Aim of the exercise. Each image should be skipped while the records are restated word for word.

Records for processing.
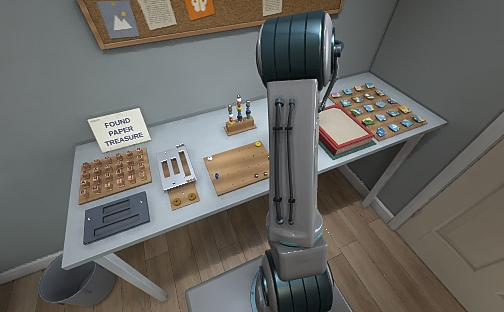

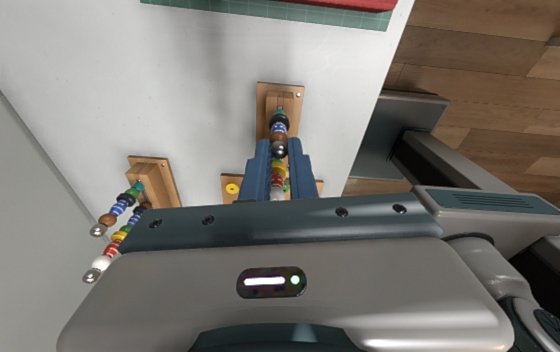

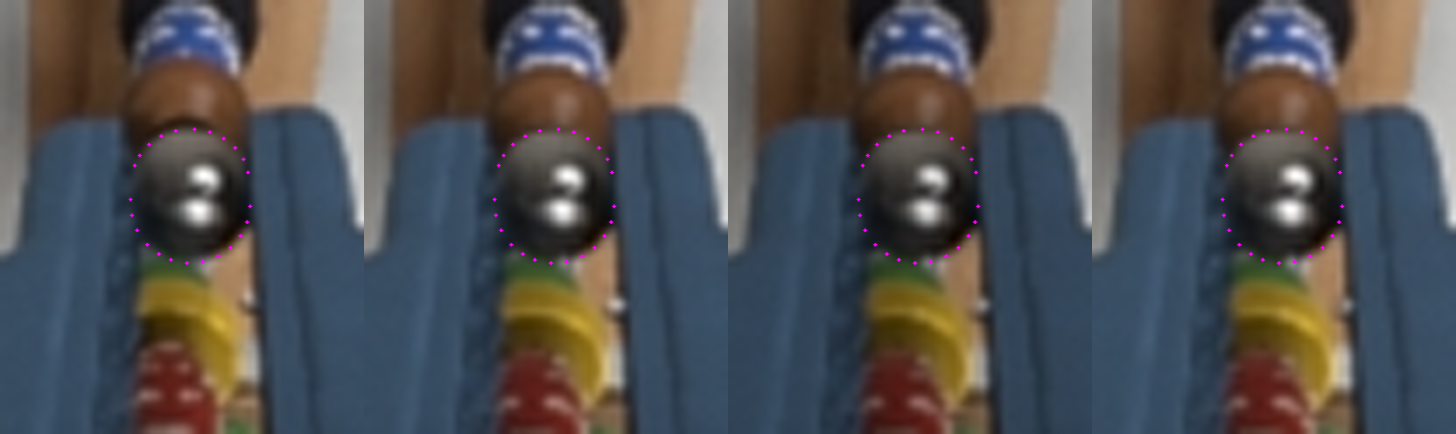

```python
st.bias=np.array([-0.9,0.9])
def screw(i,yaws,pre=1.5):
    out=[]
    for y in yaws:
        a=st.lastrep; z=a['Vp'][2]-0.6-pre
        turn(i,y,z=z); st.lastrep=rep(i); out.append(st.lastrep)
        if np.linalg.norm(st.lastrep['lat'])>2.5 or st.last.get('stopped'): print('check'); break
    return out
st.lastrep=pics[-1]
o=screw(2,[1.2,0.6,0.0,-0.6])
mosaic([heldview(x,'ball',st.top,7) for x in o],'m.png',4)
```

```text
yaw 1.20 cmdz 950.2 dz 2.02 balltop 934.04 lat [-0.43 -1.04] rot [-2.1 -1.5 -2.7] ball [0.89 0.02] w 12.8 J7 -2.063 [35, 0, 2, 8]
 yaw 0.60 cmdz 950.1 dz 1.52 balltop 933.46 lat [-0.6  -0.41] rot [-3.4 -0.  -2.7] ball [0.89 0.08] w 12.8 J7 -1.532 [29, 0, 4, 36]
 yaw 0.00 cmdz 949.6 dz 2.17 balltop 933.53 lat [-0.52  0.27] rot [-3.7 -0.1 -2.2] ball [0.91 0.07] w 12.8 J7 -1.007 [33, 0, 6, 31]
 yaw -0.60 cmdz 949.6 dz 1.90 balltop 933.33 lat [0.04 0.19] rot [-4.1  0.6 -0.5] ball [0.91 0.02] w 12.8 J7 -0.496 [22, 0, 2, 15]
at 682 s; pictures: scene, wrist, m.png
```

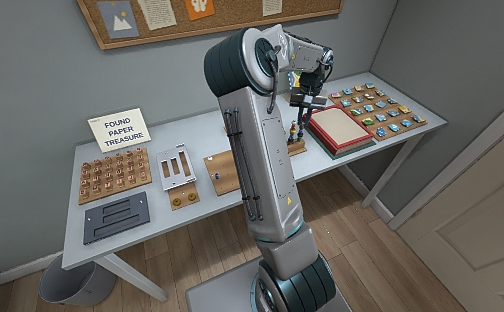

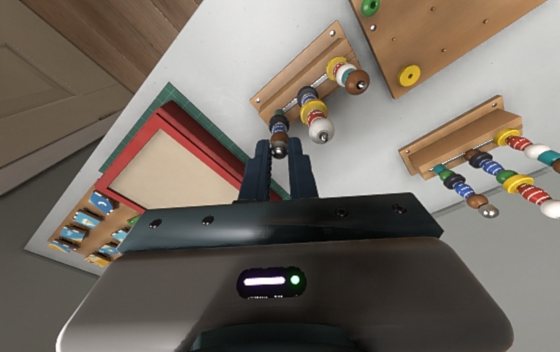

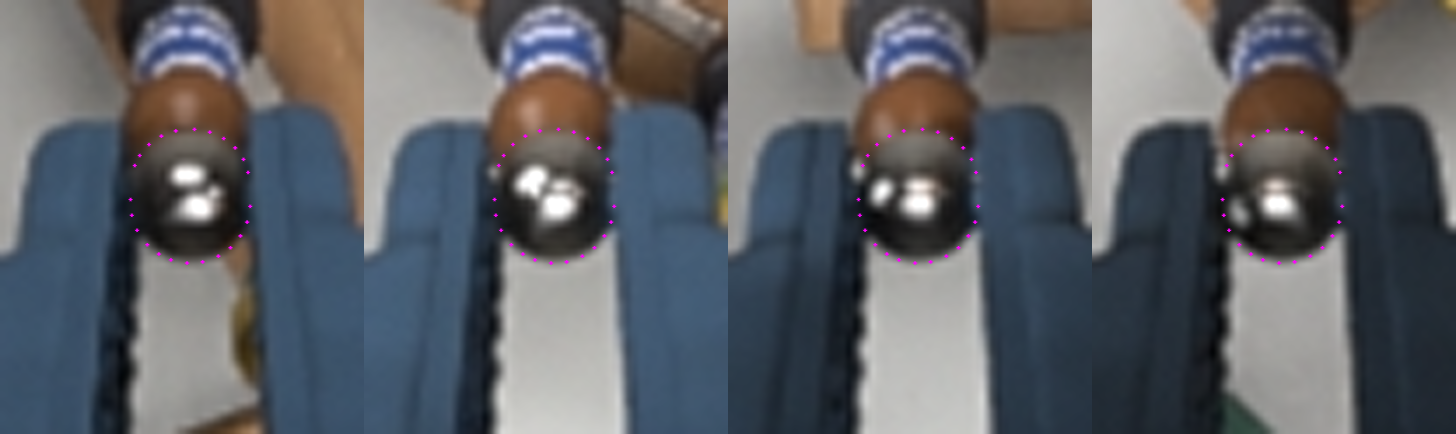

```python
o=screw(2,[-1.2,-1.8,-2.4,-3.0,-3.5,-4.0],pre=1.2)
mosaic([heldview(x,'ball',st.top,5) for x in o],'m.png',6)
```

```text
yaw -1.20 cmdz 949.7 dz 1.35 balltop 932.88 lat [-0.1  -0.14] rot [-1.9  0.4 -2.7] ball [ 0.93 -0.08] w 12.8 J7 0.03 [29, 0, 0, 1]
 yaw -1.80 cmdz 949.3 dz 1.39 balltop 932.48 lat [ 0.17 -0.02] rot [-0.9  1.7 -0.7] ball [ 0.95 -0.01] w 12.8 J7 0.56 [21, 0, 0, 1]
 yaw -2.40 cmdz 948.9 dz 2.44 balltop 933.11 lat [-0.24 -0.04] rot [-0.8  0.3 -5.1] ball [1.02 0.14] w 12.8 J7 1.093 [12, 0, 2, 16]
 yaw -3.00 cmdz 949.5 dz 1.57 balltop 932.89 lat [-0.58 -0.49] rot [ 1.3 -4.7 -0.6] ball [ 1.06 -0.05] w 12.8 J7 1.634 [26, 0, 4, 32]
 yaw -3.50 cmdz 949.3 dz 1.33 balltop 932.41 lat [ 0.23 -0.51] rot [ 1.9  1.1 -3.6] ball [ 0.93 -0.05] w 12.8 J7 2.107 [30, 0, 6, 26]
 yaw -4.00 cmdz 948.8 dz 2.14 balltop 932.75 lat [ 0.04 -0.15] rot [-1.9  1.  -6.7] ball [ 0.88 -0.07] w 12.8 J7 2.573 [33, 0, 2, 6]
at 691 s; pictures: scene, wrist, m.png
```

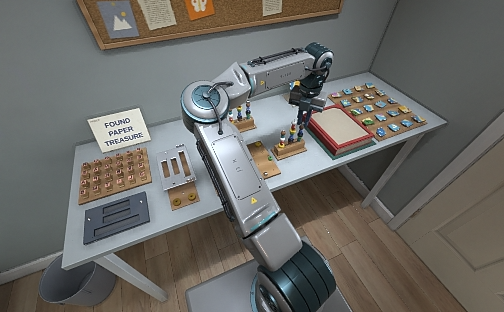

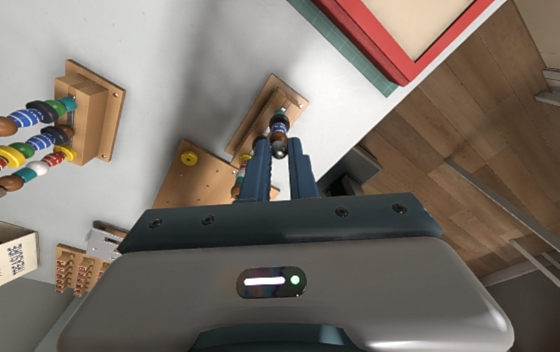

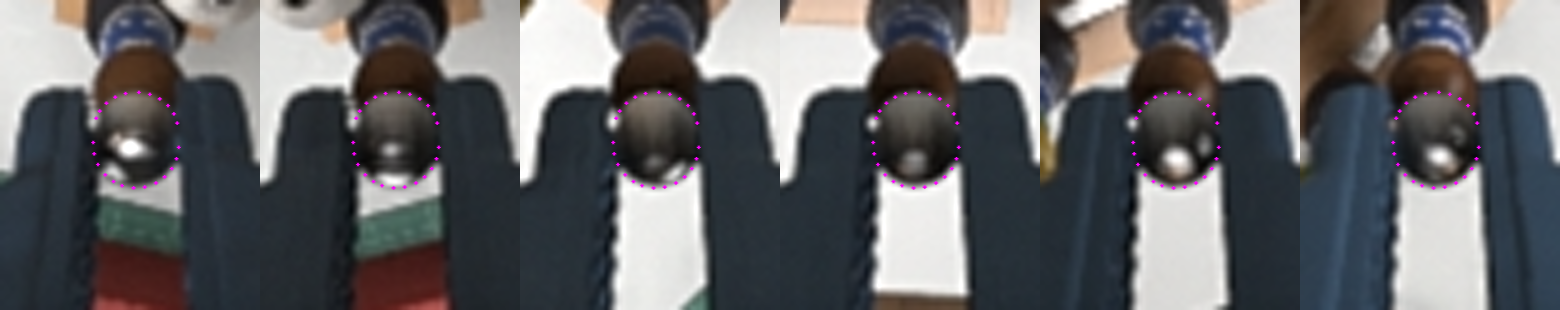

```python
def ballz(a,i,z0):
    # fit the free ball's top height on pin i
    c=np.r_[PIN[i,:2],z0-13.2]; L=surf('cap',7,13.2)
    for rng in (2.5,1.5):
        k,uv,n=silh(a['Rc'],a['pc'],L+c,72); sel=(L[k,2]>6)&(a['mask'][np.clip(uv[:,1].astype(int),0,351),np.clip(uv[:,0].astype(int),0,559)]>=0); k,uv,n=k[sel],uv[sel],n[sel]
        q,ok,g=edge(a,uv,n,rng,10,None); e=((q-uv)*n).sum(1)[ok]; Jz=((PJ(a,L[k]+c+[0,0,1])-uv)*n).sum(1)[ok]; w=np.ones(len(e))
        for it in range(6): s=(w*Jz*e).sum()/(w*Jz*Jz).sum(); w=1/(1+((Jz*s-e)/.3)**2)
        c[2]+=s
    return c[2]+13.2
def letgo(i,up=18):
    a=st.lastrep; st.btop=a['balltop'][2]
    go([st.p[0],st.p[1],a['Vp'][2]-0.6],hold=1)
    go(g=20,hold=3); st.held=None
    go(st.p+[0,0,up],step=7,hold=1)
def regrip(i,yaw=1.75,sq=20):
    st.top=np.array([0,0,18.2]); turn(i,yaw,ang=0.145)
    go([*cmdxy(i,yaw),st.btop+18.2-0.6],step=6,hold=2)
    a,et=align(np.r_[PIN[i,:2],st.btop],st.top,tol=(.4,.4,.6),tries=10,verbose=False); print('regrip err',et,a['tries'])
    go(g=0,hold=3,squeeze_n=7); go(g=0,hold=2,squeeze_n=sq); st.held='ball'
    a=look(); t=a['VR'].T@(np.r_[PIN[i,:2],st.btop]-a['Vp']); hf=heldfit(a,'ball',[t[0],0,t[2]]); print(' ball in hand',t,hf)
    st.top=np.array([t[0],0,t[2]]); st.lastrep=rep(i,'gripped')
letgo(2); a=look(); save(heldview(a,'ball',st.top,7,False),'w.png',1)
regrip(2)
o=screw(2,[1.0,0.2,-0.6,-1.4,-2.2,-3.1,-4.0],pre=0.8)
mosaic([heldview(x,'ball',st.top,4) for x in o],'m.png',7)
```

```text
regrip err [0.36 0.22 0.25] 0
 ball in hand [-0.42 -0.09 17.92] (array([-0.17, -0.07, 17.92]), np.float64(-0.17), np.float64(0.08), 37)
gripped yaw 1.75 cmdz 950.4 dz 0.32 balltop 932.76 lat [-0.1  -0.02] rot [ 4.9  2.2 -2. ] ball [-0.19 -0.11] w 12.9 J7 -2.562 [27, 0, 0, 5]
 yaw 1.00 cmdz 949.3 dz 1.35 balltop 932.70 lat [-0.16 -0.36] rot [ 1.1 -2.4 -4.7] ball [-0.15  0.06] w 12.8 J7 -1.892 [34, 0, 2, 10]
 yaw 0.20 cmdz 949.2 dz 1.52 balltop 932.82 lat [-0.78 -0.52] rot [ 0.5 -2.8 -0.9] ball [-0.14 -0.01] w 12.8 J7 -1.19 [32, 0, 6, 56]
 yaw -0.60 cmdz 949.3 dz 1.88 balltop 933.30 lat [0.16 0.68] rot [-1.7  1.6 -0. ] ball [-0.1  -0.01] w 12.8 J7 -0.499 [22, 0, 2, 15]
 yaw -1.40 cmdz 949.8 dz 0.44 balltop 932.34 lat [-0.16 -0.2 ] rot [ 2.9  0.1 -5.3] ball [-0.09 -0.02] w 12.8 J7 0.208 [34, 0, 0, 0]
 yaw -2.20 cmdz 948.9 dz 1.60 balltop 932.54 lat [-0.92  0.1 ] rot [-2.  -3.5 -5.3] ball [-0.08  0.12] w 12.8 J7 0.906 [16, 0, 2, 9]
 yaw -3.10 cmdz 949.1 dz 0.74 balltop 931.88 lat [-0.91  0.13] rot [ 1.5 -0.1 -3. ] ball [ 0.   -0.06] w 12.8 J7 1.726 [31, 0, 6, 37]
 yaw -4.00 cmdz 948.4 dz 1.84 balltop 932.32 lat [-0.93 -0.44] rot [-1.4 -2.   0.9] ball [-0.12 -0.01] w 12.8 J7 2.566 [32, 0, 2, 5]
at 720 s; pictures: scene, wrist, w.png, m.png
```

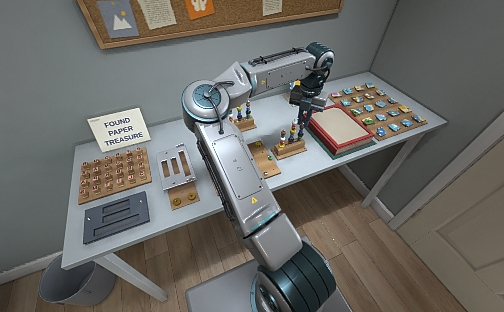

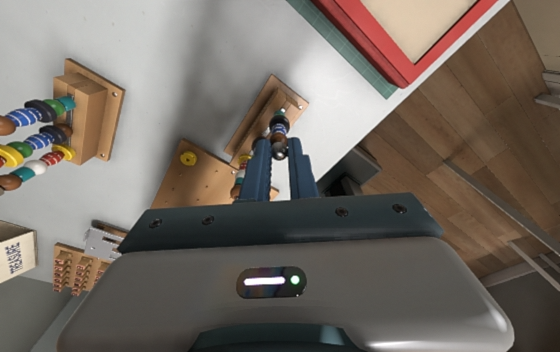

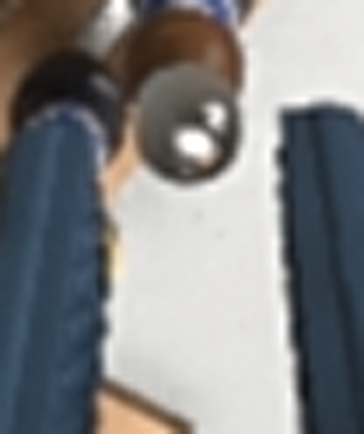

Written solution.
```python
st.bias=np.array([-0.9,0.9])
def screw(i,yaws,pre=1.5):
    out=[]
    for y in yaws:
        a=st.lastrep; z=a['Vp'][2]-0.6-pre
        turn(i,y,z=z); st.lastrep=rep(i); out.append(st.lastrep)
        if np.linalg.norm(st.lastrep['lat'])>2.5 or st.last.get('stopped'): print('check'); break
    return out
st.lastrep=pics[-1]
o=screw(2,[1.2,0.6,0.0,-0.6])
mosaic([heldview(x,'ball',st.top,7) for x in o],'m.png',4)
```

```text
yaw 1.20 cmdz 950.2 dz 2.02 balltop 934.04 lat [-0.43 -1.04] rot [-2.1 -1.5 -2.7] ball [0.89 0.02] w 12.8 J7 -2.063 [35, 0, 2, 8]
 yaw 0.60 cmdz 950.1 dz 1.52 balltop 933.46 lat [-0.6  -0.41] rot [-3.4 -0.  -2.7] ball [0.89 0.08] w 12.8 J7 -1.532 [29, 0, 4, 36]
 yaw 0.00 cmdz 949.6 dz 2.17 balltop 933.53 lat [-0.52  0.27] rot [-3.7 -0.1 -2.2] ball [0.91 0.07] w 12.8 J7 -1.007 [33, 0, 6, 31]
 yaw -0.60 cmdz 949.6 dz 1.90 balltop 933.33 lat [0.04 0.19] rot [-4.1  0.6 -0.5] ball [0.91 0.02] w 12.8 J7 -0.496 [22, 0, 2, 15]
at 682 s; pictures: scene, wrist, m.png
```




```python
o=screw(2,[-1.2,-1.8,-2.4,-3.0,-3.5,-4.0],pre=1.2)
mosaic([heldview(x,'ball',st.top,5) for x in o],'m.png',6)
```

```text
yaw -1.20 cmdz 949.7 dz 1.35 balltop 932.88 lat [-0.1  -0.14] rot [-1.9  0.4 -2.7] ball [ 0.93 -0.08] w 12.8 J7 0.03 [29, 0, 0, 1]
 yaw -1.80 cmdz 949.3 dz 1.39 balltop 932.48 lat [ 0.17 -0.02] rot [-0.9  1.7 -0.7] ball [ 0.95 -0.01] w 12.8 J7 0.56 [21, 0, 0, 1]
 yaw -2.40 cmdz 948.9 dz 2.44 balltop 933.11 lat [-0.24 -0.04] rot [-0.8  0.3 -5.1] ball [1.02 0.14] w 12.8 J7 1.093 [12, 0, 2, 16]
 yaw -3.00 cmdz 949.5 dz 1.57 balltop 932.89 lat [-0.58 -0.49] rot [ 1.3 -4.7 -0.6] ball [ 1.06 -0.05] w 12.8 J7 1.634 [26, 0, 4, 32]
 yaw -3.50 cmdz 949.3 dz 1.33 balltop 932.41 lat [ 0.23 -0.51] rot [ 1.9  1.1 -3.6] ball [ 0.93 -0.05] w 12.8 J7 2.107 [30, 0, 6, 26]
 yaw -4.00 cmdz 948.8 dz 2.14 balltop 932.75 lat [ 0.04 -0.15] rot [-1.9  1.  -6.7] ball [ 0.88 -0.07] w 12.8 J7 2.573 [33, 0, 2, 6]
at 691 s; pictures: scene, wrist, m.png
```




```python
def ballz(a,i,z0):
    # fit the free ball's top height on pin i
    c=np.r_[PIN[i,:2],z0-13.2]; L=surf('cap',7,13.2)
    for rng in (2.5,1.5):
        k,uv,n=silh(a['Rc'],a['pc'],L+c,72); sel=(L[k,2]>6)&(a['mask'][np.clip(uv[:,1].astype(int),0,351),np.clip(uv[:,0].astype(int),0,559)]>=0); k,uv,n=k[sel],uv[sel],n[sel]
        q,ok,g=edge(a,uv,n,rng,10,None); e=((q-uv)*n).sum(1)[ok]; Jz=((PJ(a,L[k]+c+[0,0,1])-uv)*n).sum(1)[ok]; w=np.ones(len(e))
        for it in range(6): s=(w*Jz*e).sum()/(w*Jz*Jz).sum(); w=1/(1+((Jz*s-e)/.3)**2)
        c[2]+=s
    return c[2]+13.2
def letgo(i,up=18):
    a=st.lastrep; st.btop=a['balltop'][2]
    go([st.p[0],st.p[1],a['Vp'][2]-0.6],hold=1)
    go(g=20,hold=3); st.held=None
    go(st.p+[0,0,up],step=7,hold=1)
def regrip(i,yaw=1.75,sq=20):
    st.top=np.array([0,0,18.2]); turn(i,yaw,ang=0.145)
    go([*cmdxy(i,yaw),st.btop+18.2-0.6],step=6,hold=2)
    a,et=align(np.r_[PIN[i,:2],st.btop],st.top,tol=(.4,.4,.6),tries=10,verbose=False); print('regrip err',et,a['tries'])
    go(g=0,hold=3,squeeze_n=7); go(g=0,hold=2,squeeze_n=sq); st.held='ball'
    a=look(); t=a['VR'].T@(np.r_[PIN[i,:2],st.btop]-a['Vp']); hf=heldfit(a,'ball',[t[0],0,t[2]]); print(' ball in hand',t,hf)
    st.top=np.array([t[0],0,t[2]]); st.lastrep=rep(i,'gripped')
letgo(2); a=look(); save(heldview(a,'ball',st.top,7,False),'w.png',1)
regrip(2)
o=screw(2,[1.0,0.2,-0.6,-1.4,-2.2,-3.1,-4.0],pre=0.8)
mosaic([heldview(x,'ball',st.top,4) for x in o],'m.png',7)
```

```text
regrip err [0.36 0.22 0.25] 0
 ball in hand [-0.42 -0.09 17.92] (array([-0.17, -0.07, 17.92]), np.float64(-0.17), np.float64(0.08), 37)
gripped yaw 1.75 cmdz 950.4 dz 0.32 balltop 932.76 lat [-0.1  -0.02] rot [ 4.9  2.2 -2. ] ball [-0.19 -0.11] w 12.9 J7 -2.562 [27, 0, 0, 5]
 yaw 1.00 cmdz 949.3 dz 1.35 balltop 932.70 lat [-0.16 -0.36] rot [ 1.1 -2.4 -4.7] ball [-0.15  0.06] w 12.8 J7 -1.892 [34, 0, 2, 10]
 yaw 0.20 cmdz 949.2 dz 1.52 balltop 932.82 lat [-0.78 -0.52] rot [ 0.5 -2.8 -0.9] ball [-0.14 -0.01] w 12.8 J7 -1.19 [32, 0, 6, 56]
 yaw -0.60 cmdz 949.3 dz 1.88 balltop 933.30 lat [0.16 0.68] rot [-1.7  1.6 -0. ] ball [-0.1  -0.01] w 12.8 J7 -0.499 [22, 0, 2, 15]
 yaw -1.40 cmdz 949.8 dz 0.44 balltop 932.34 lat [-0.16 -0.2 ] rot [ 2.9  0.1 -5.3] ball [-0.09 -0.02] w 12.8 J7 0.208 [34, 0, 0, 0]
 yaw -2.20 cmdz 948.9 dz 1.60 balltop 932.54 lat [-0.92  0.1 ] rot [-2.  -3.5 -5.3] ball [-0.08  0.12] w 12.8 J7 0.906 [16, 0, 2, 9]
 yaw -3.10 cmdz 949.1 dz 0.74 balltop 931.88 lat [-0.91  0.13] rot [ 1.5 -0.1 -3. ] ball [ 0.   -0.06] w 12.8 J7 1.726 [31, 0, 6, 37]
 yaw -4.00 cmdz 948.4 dz 1.84 balltop 932.32 lat [-0.93 -0.44] rot [-1.4 -2.   0.9] ball [-0.12 -0.01] w 12.8 J7 2.566 [32, 0, 2, 5]
at 720 s; pictures: scene, wrist, w.png, m.png
```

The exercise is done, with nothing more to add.